TABLE 3: BUDGET IMPACT: FAMILY PLANNING
Funding Change Scenarios FY17-18
Scenario 1:
$150
Million cut
Scenario 2:
$300
Million cut
Scenario 3:
$575
Million cut
(Administration Proposal)
Couples/Women Receiving Contraception -6,218,200 -12,436,500 -23,836,600
Unintended Pregnancies +1,847,700 +3,695,300 +7,082,700
Abortions +777,500 +1,555,100 +2,980,500
Maternal Deaths +3,700 +7,400 +14,200
NOTES: All figures are rounded.  Scenario 3 (the Administration’s proposal) is based on analysis of bilateral funding provided to countries only, and includes funding provided through the Global Health Programs and ESF accounts at USAID.
SOURCE: Guttmacher Institute, Just the Numbers: The Impact of U.S. International Family Planning Assistance, July 2017; Kaiser Family Foundation analysis.
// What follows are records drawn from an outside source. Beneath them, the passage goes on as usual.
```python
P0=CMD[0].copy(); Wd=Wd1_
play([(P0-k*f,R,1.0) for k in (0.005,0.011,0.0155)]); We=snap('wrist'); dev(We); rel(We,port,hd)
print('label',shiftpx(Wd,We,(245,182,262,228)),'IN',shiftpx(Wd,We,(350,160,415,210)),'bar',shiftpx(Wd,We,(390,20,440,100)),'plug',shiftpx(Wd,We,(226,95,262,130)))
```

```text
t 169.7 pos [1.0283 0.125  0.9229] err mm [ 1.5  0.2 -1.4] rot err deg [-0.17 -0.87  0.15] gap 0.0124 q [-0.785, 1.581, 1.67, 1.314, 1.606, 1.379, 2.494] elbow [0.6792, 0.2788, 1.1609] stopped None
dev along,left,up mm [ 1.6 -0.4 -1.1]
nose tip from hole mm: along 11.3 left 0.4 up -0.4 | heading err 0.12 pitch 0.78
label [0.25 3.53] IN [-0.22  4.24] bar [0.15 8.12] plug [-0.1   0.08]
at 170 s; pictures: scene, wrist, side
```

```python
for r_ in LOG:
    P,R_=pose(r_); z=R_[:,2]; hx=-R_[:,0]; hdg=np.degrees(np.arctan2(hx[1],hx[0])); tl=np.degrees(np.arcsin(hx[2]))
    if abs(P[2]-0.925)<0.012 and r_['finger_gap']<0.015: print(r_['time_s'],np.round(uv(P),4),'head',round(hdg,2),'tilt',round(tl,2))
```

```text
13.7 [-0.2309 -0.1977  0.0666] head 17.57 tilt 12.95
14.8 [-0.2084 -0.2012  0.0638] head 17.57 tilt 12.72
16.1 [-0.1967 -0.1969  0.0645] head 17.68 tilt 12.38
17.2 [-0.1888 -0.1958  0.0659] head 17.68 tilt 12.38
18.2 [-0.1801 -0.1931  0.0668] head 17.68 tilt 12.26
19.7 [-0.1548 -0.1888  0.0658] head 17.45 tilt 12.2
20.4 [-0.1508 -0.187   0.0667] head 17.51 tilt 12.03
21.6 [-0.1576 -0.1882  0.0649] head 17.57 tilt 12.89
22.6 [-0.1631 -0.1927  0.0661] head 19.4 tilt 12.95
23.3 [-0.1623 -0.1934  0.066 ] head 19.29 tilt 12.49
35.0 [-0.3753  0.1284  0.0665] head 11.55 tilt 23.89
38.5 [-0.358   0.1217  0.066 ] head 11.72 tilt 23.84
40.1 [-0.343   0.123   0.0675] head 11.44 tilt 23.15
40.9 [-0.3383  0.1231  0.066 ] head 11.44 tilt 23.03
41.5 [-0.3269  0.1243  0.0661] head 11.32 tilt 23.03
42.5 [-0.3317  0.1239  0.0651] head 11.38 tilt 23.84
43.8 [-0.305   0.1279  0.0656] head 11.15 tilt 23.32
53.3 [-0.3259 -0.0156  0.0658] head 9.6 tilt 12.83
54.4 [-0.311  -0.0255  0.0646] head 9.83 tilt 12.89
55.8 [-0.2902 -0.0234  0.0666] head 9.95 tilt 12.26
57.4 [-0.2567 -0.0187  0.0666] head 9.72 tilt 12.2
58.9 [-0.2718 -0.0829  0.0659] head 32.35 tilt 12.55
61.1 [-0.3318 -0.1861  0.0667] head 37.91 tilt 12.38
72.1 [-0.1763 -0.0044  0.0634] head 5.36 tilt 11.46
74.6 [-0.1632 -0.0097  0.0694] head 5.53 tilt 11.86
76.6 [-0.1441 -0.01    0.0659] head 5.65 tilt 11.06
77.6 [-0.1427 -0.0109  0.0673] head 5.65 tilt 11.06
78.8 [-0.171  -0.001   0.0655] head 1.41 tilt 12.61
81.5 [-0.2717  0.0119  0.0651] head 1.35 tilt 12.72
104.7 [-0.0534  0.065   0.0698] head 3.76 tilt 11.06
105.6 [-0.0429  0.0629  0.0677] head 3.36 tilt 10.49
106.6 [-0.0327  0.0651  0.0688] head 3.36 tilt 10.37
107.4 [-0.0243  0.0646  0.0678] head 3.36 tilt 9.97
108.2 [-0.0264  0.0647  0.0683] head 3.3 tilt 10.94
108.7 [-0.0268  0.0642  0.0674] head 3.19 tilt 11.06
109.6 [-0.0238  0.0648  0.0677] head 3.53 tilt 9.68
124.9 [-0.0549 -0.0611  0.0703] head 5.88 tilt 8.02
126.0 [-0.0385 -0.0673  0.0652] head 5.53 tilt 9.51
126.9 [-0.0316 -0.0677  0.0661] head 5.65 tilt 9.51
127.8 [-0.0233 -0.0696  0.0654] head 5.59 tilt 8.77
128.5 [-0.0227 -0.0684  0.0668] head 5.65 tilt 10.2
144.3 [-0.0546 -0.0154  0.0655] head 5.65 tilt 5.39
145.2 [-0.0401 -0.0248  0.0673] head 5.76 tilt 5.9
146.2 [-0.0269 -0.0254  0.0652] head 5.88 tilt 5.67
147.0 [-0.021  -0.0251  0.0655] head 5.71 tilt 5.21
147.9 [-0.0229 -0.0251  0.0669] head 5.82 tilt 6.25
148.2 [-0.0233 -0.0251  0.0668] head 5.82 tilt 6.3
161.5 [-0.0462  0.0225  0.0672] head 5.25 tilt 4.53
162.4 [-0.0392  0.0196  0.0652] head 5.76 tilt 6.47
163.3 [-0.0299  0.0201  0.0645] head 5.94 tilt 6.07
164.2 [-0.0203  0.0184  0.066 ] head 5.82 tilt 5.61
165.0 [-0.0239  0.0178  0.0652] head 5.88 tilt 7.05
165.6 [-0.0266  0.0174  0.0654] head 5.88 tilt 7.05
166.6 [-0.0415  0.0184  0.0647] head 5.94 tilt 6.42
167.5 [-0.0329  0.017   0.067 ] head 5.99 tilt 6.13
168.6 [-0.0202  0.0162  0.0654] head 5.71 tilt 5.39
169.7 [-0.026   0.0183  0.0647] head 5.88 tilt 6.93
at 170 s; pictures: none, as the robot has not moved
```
TABLE 4: BUDGET IMPACT: MATERNAL, NEWBORN, & CHILD HEALTH
Funding Change Scenarios FY17-18
Scenario 1:
$15
Million cut
Scenario 2:
$30
Million cut
Scenario 3:
$67.2
Million cut
(Administration Proposal)
Maternal/Newborn/Child Deaths +7,000 +14,000 +31,300
NOTES: All figures are rounded.  Scenario 3 (the Administration’s proposal) is based on analysis of bilateral funding provided to countries only, and includes funding provided through the Global Health Programs and ESF accounts at USAID (ESF funding was estimated for FY17); funding provided to GAVI and the Global Development Lab was not included.